Они работали, пока собаки не подняли лай перед вечерней кормежкой.

С удивлением заметив, что время пронеслось так быстро, Лорелея посмотрела на Вильгельма:

— Вы, должно быть, устали. Благодарю вас за помощь, а сейчас я должна идти. Сегодня за ужином отец Гастон читает лекцию, я обещала присутствовать на ней. Вам придется побыть одному.

— У меня есть чем заняться, — сказал Вильгельм и указал на бумаги.

Она импульсивно взяла его за руку:

— Вильгельм, огромное вам спасибо.

Он ответил легким пожатием на ее жест. Рука мужчины была крепкая и большая. Он казался немного смущенным.

— Не стоит благодарить меня, Лорелея.

Подложив дров в печку, Лорелея вышла на улицу. Краем глаза она заметила какую-то тень, метнувшуюся за угол здания. По спине пробежали мурашки. Девушка попыталась отогнать от себя чувство страха. Еще ни разу за ее двадцать лет у Лорелеи не было причин остерегаться какой-либо опасности. Она подавила в себе страх и решила выяснить, кто бы это мог быть.

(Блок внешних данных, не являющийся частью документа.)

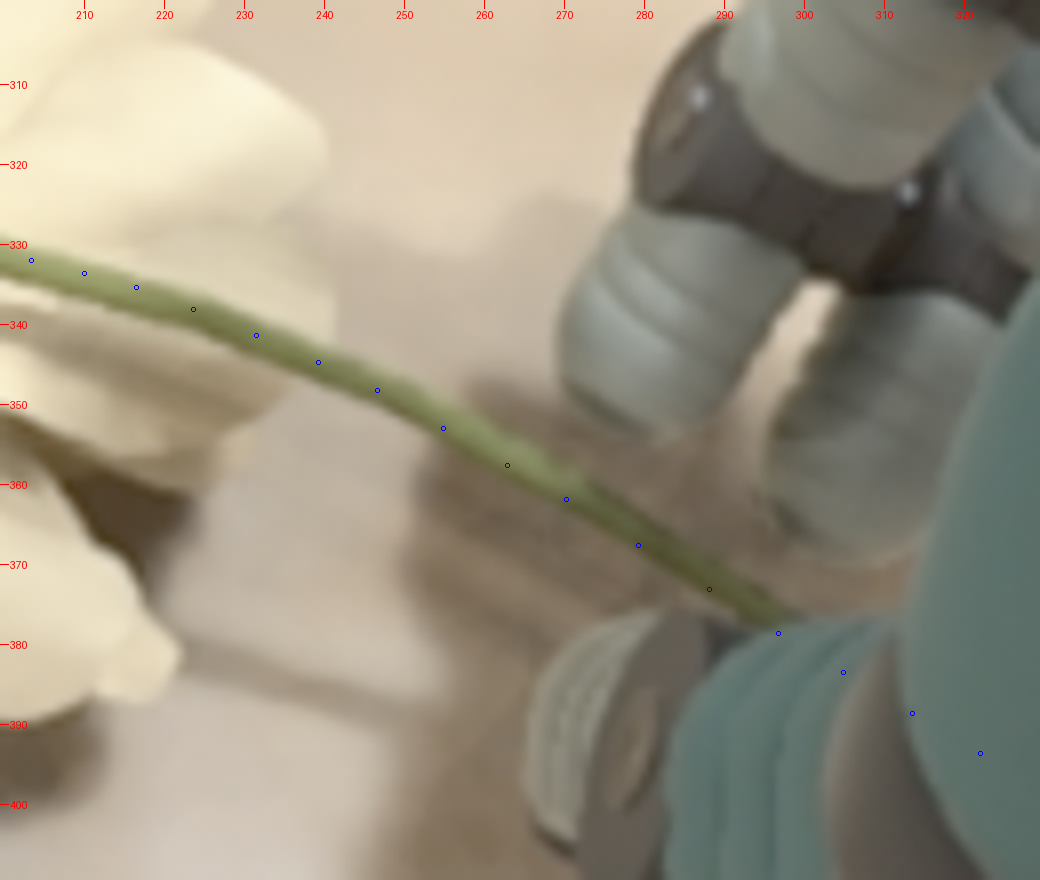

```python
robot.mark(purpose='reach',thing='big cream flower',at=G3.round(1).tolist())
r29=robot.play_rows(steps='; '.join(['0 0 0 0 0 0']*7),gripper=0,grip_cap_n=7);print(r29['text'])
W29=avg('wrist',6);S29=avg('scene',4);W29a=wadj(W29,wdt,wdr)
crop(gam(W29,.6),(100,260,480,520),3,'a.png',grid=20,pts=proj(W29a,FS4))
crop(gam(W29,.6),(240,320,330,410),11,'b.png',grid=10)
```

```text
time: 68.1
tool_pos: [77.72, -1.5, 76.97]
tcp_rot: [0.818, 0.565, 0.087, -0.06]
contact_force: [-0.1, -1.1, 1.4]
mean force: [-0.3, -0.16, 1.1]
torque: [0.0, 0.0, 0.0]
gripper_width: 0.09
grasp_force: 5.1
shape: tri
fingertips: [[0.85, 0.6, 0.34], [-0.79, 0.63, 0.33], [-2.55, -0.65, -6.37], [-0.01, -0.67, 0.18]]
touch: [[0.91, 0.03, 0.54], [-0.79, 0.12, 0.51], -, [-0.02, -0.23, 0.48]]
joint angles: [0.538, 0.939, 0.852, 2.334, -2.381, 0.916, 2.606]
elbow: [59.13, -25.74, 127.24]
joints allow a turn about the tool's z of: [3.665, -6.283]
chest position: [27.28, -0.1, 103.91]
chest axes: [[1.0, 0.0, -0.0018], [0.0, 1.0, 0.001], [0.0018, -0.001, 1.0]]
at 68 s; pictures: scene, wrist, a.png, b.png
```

Тень зашевелилась и двинулась к ней. Она узнала знакомое лицо и улыбнулась:

— Привет, Сильвейн.

Он раздраженно отбросил прямые светлые волосы со лба:

— Ты провела с ним весь день.

— С Вильгельмом? Конечно. Кто-то же должен с ним быть. Его состояние беспокоит меня. И, кроме того, он помогает мне с латынью, — ответила Лорелея.

Ее охватило какое-то странное, вызывающее тошноту чувство, когда она повторила ложь Вильгельма. Девушка отвела взгляд от напряженного лица Сильвейна и продолжила свой путь к часовне. Снег захрустел под ногами.

Сильвейн схватил ее за руку и развернул лицом к себе.

— Лорелея, ты же ничего не знаешь об этом человеке.

— Я знаю, что он ранен и нуждается в моей заботе.

— А может быть, он преступник. Вор или убийца.

— Может быть, — она высвободила свою руку и быстро пошла по дорожке. — Но он не преступник. Он очень добр со мной. Почему ты так беспокоишься из-за прикованного к постели мужчины? Я часами просиживала с другими больными, и ты никогда не волновался обо мне.

Но тут Лорелея вспомнила о мужественном, необычном лице Вильгельма. Она знала, что он не похож на других. Возможно, Сильвейн тоже заметил.

Он догнал девушку и пошел рядом, замедлив свой широкий шаг, чтобы идти с ней в ногу. От него исходил терпкий, сладковатый запах воска и ладана.

— Отцу Эмилю опять потребовались твои услуги? — проговорила Лорелея.

— Да, — кивнул Сильвейн.

— Что же на этот раз? Почистить подсвечники? Постирать сукно с алтаря?

В обязанности священника входило содержание приюта в полном порядке. И Сильвейн под руководством отца Эмиля постоянно что-то чистил и переставлял.